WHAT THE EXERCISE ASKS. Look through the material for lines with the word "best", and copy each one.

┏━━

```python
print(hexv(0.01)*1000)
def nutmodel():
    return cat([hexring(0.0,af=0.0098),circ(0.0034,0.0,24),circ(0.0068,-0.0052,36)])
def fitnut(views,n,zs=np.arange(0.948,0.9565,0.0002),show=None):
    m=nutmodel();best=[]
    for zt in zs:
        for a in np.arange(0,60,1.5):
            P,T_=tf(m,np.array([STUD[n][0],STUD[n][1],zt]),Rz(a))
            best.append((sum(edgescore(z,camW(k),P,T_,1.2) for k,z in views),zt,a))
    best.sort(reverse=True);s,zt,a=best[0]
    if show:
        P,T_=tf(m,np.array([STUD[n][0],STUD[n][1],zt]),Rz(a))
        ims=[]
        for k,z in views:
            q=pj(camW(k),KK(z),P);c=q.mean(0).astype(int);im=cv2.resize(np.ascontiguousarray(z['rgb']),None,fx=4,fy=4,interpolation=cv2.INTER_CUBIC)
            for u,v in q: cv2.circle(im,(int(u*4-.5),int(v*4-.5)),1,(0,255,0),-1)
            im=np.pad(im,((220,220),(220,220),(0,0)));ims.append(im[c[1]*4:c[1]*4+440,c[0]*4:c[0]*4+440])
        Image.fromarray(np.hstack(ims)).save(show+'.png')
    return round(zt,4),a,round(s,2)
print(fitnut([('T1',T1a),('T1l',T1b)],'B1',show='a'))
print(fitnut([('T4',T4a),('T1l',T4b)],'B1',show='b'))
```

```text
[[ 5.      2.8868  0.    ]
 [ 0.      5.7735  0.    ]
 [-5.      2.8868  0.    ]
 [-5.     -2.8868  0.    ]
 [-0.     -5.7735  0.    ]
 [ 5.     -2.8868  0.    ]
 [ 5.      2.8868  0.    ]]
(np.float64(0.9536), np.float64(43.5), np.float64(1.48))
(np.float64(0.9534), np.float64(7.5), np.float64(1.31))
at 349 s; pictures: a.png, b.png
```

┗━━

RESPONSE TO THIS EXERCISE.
    m=nutmodel();best=[]
            best.append((sum(edgescore(z,camW(k),P,T_,1.2) for k,z in views),zt,a))
    best.sort(reverse=True);s,zt,a=best[0]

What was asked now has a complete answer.